В моих воспоминаниях о летних каникулах детства остров занимает такое же незыблемое место, как Натчес и Новый Орлеан, тем не менее он стоит особняком от них. Собственно говоря, особняком от всего. Номинально являясь частью Луизианы, на деле он не подчиняется ничьим юридическим уложениям, безраздельно принадлежа моей семье. Он возник в незапамятные времена, когда Миссисипи, выгнувшись подобно змее, кусающей себя за хвост, неожиданно вырвалась из прежнего русла, выпрямив его больше чем на пять миль и затопив окрестности. К последствиям этого катаклизма можно отнести и появление острова, покрытого растительностью и плодородной почвой, с дикими животными и хижинами нескольких чернокожих семей, которые трудились на моих предков в течение ста пятидесяти лет, – сначала в качестве рабов, потом издольщиков и наконец просто наемных работников. Разливы и наводнения постепенно засорили плодородный слой песком, погубили дубы и сосны, но чернокожее население продолжало исправно трудиться, выращивая крупный рогатый скот вместо хлопка, содержа охотничий лагерь и занимаясь прочими делами, позволявшими зарабатывать на кусок хлеба с маслом для детей. Единственными белыми, посещающими остров, остаются члены моей семьи и деловые партнеры деда, которых он приглашает туда на охоту.
Я останавливаю машину в самом узком месте старого речного русла, которое, извиваясь, пересекает смертельно опасную и предательскую затопляемую болотистую пойму. Здесь через русло на остров тянется грунтовая насыпь, своего рода временный мост. Каждую весну река, выходя из берегов, размывает дорогу, но столь же регулярно ее каждое лето восстанавливают: стоимость работ распределяется поровну между моим дедом и нефтяной компанией, обслуживающей несколько скважин на острове. В эту пору года вода в реке стоит высоко, и волны накатываются на насыпь в каком-нибудь дюйме от края.
Я стою здесь вот уже двадцать минут, пытаясь решить, безопасно ли пересекать сейчас реку по этой дороге. В течение последнего часа с юга медленно надвигаются черные грозовые тучи. Если они прольются сильным дождем, то поднимающаяся вода может затопить насыпь. Такое уже случалось раньше.

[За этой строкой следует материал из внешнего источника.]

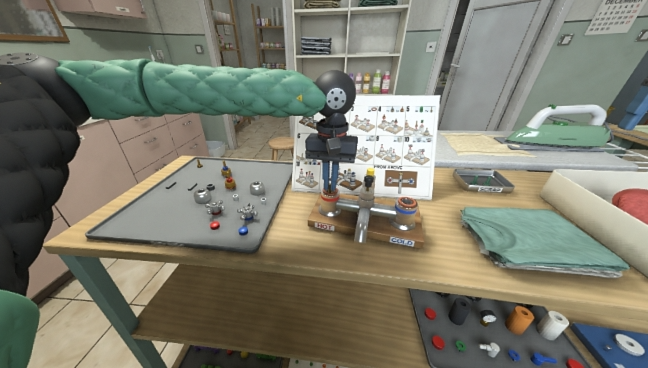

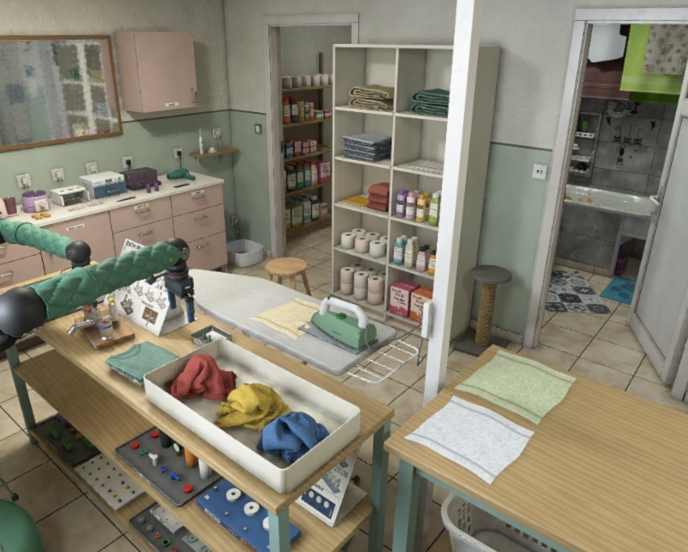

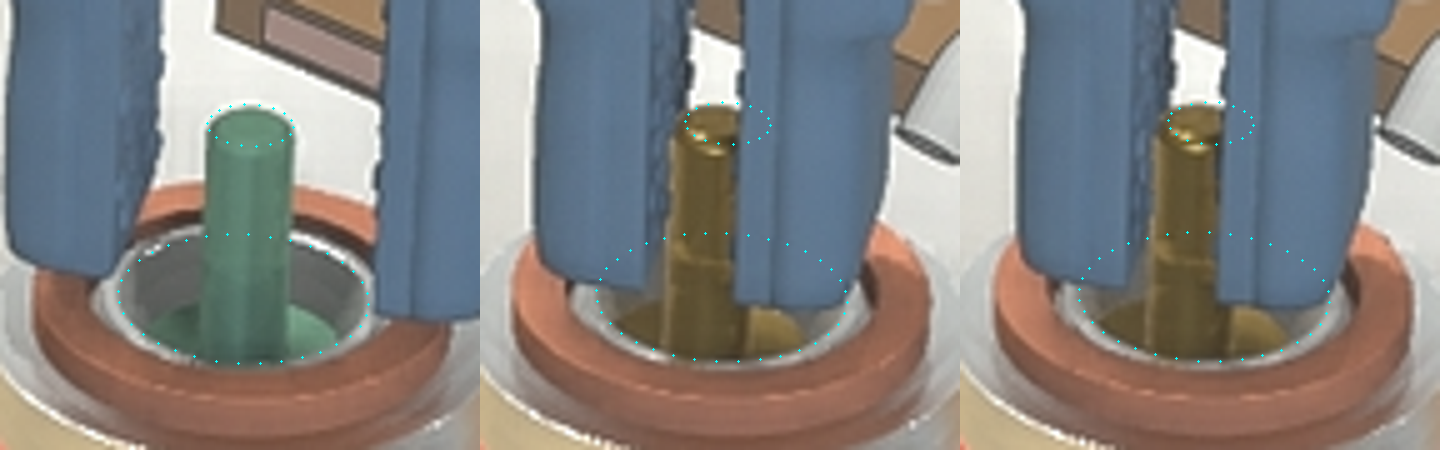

Семьдесят миль, отделяющих меня от дома, я проехала в каком-то заторможенном состоянии. Единственная мысль, которая пульсировала у меня в голове, заключалась в том, что я должна непременно попасть сюда, в место, где отец проводил столько времени, чтобы попытаться разрешить трагическую загадку его и моей жизни. Я сохранила достаточно здравого смысла, чтобы дважды позвонить Шону, но оба раза он не ответил. Это означало, что он рядом с женой. Если бы он был на совещании оперативной группы или даже на месте нового убийства, то непременно ответил бы, хотя бы текстовым сообщением. Итак, отец моего ребенка почти наверняка пытается спасти свой брак.
После того как мне не удалось связаться с Шоном, я испытываю почти непреодолимое желание поговорить с Натаном Маликом. Я набрала номер его сотового телефона, но он переадресовал меня к голосовой почте. Мне захотелось оставить ему сообщение. Но потом я передумала. Если психиатр по-прежнему сидит в тюрьме, то его сотовый почти наверняка лежит на столе какого-нибудь агента ФБР. Он может даже находиться в кармане самого Джона Кайзера. Но кто бы ни владел им сейчас, он уже наверняка задействовал технические возможности Бюро в попытке установить, кто только что звонил их главному подозреваемому.